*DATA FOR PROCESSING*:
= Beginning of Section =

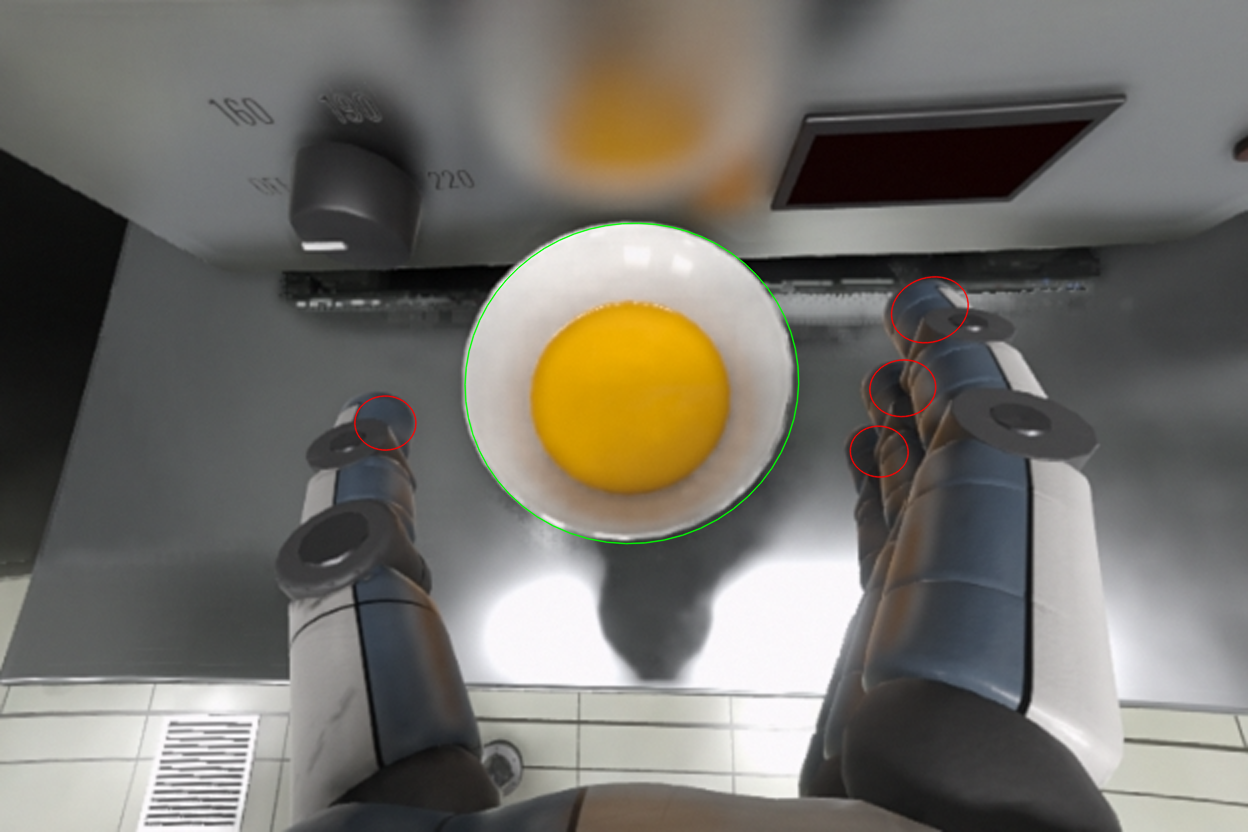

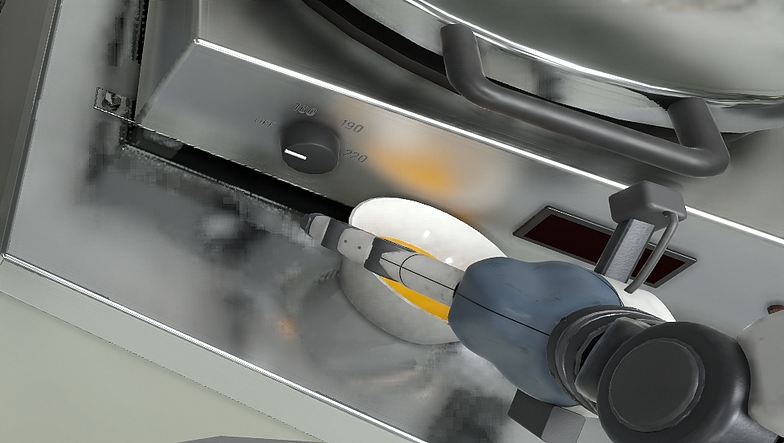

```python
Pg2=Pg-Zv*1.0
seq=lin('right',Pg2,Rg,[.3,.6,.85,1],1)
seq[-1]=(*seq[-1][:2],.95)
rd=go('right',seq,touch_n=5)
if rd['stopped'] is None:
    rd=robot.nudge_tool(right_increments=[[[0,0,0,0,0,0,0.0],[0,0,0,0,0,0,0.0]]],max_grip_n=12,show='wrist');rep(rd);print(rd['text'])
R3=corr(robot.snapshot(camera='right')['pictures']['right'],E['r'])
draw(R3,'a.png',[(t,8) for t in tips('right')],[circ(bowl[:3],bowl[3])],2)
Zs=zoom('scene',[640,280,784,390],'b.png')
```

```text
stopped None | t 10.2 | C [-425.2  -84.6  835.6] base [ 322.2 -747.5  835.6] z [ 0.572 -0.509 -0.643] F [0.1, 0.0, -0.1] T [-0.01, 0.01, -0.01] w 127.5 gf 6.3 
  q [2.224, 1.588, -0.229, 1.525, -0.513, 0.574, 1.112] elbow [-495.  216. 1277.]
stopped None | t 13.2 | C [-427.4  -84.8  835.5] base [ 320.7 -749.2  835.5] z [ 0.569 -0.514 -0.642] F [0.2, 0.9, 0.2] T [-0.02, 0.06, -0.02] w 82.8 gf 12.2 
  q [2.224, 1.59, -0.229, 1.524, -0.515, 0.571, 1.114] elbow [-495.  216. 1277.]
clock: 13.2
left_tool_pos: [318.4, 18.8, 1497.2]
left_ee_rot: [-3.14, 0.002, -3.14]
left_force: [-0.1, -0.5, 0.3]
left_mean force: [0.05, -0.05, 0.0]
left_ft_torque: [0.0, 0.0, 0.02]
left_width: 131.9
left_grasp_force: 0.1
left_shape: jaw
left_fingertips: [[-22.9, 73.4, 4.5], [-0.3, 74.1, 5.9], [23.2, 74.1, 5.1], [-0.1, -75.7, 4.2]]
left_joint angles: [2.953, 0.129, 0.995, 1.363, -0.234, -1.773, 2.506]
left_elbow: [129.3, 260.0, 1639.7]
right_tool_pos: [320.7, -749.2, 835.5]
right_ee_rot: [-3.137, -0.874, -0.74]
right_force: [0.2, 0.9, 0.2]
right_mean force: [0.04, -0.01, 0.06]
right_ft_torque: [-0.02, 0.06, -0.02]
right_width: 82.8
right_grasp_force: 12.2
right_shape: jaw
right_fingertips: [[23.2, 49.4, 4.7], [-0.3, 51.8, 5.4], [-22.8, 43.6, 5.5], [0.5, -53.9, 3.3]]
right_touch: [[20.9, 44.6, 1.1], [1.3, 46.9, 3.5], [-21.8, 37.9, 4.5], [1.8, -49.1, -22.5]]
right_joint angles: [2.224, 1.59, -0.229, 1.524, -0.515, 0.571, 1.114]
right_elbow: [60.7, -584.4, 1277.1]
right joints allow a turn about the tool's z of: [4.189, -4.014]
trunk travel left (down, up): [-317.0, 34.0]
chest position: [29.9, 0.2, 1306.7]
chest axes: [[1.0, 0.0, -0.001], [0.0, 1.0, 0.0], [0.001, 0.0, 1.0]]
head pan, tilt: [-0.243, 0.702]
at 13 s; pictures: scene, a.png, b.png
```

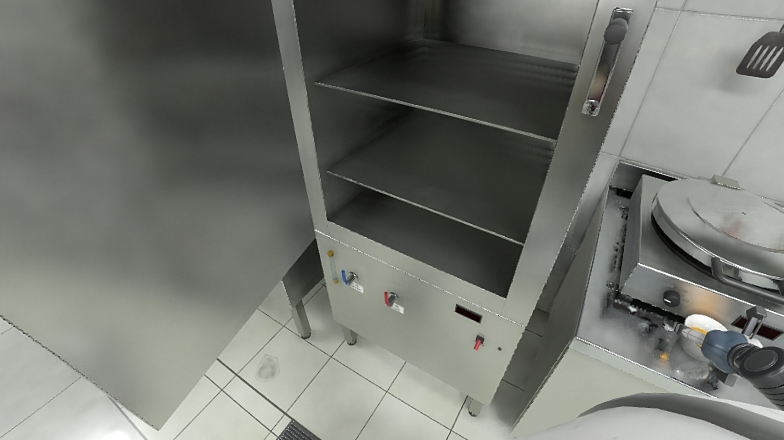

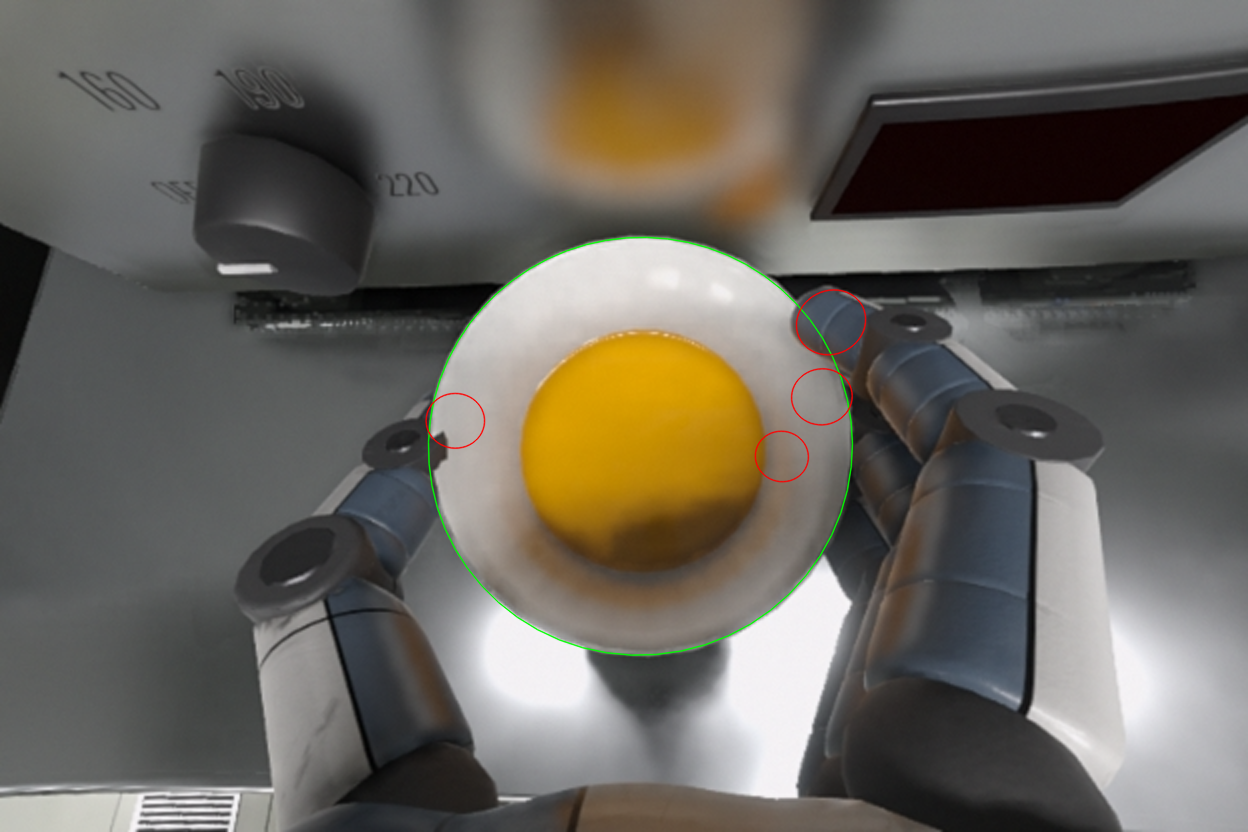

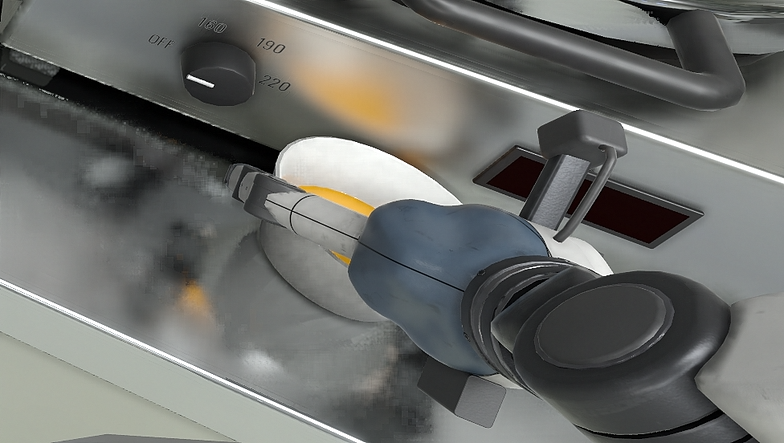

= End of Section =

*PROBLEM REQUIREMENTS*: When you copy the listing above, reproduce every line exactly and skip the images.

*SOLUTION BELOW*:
```python
Pg2=Pg-Zv*1.0
seq=lin('right',Pg2,Rg,[.3,.6,.85,1],1)
seq[-1]=(*seq[-1][:2],.95)
rd=go('right',seq,touch_n=5)
if rd['stopped'] is None:
    rd=robot.nudge_tool(right_increments=[[[0,0,0,0,0,0,0.0],[0,0,0,0,0,0,0.0]]],max_grip_n=12,show='wrist');rep(rd);print(rd['text'])
R3=corr(robot.snapshot(camera='right')['pictures']['right'],E['r'])
draw(R3,'a.png',[(t,8) for t in tips('right')],[circ(bowl[:3],bowl[3])],2)
Zs=zoom('scene',[640,280,784,390],'b.png')
```

```text
stopped None | t 10.2 | C [-425.2  -84.6  835.6] base [ 322.2 -747.5  835.6] z [ 0.572 -0.509 -0.643] F [0.1, 0.0, -0.1] T [-0.01, 0.01, -0.01] w 127.5 gf 6.3 
  q [2.224, 1.588, -0.229, 1.525, -0.513, 0.574, 1.112] elbow [-495.  216. 1277.]
stopped None | t 13.2 | C [-427.4  -84.8  835.5] base [ 320.7 -749.2  835.5] z [ 0.569 -0.514 -0.642] F [0.2, 0.9, 0.2] T [-0.02, 0.06, -0.02] w 82.8 gf 12.2 
  q [2.224, 1.59, -0.229, 1.524, -0.515, 0.571, 1.114] elbow [-495.  216. 1277.]
clock: 13.2
left_tool_pos: [318.4, 18.8, 1497.2]
left_ee_rot: [-3.14, 0.002, -3.14]
left_force: [-0.1, -0.5, 0.3]
left_mean force: [0.05, -0.05, 0.0]
left_ft_torque: [0.0, 0.0, 0.02]
left_width: 131.9
left_grasp_force: 0.1
left_shape: jaw
left_fingertips: [[-22.9, 73.4, 4.5], [-0.3, 74.1, 5.9], [23.2, 74.1, 5.1], [-0.1, -75.7, 4.2]]
left_joint angles: [2.953, 0.129, 0.995, 1.363, -0.234, -1.773, 2.506]
left_elbow: [129.3, 260.0, 1639.7]
right_tool_pos: [320.7, -749.2, 835.5]
right_ee_rot: [-3.137, -0.874, -0.74]
right_force: [0.2, 0.9, 0.2]
right_mean force: [0.04, -0.01, 0.06]
right_ft_torque: [-0.02, 0.06, -0.02]
right_width: 82.8
right_grasp_force: 12.2
right_shape: jaw
right_fingertips: [[23.2, 49.4, 4.7], [-0.3, 51.8, 5.4], [-22.8, 43.6, 5.5], [0.5, -53.9, 3.3]]
right_touch: [[20.9, 44.6, 1.1], [1.3, 46.9, 3.5], [-21.8, 37.9, 4.5], [1.8, -49.1, -22.5]]
right_joint angles: [2.224, 1.59, -0.229, 1.524, -0.515, 0.571, 1.114]
right_elbow: [60.7, -584.4, 1277.1]
right joints allow a turn about the tool's z of: [4.189, -4.014]
trunk travel left (down, up): [-317.0, 34.0]
chest position: [29.9, 0.2, 1306.7]
chest axes: [[1.0, 0.0, -0.001], [0.0, 1.0, 0.0], [0.001, 0.0, 1.0]]
head pan, tilt: [-0.243, 0.702]
at 13 s; pictures: scene, a.png, b.png
```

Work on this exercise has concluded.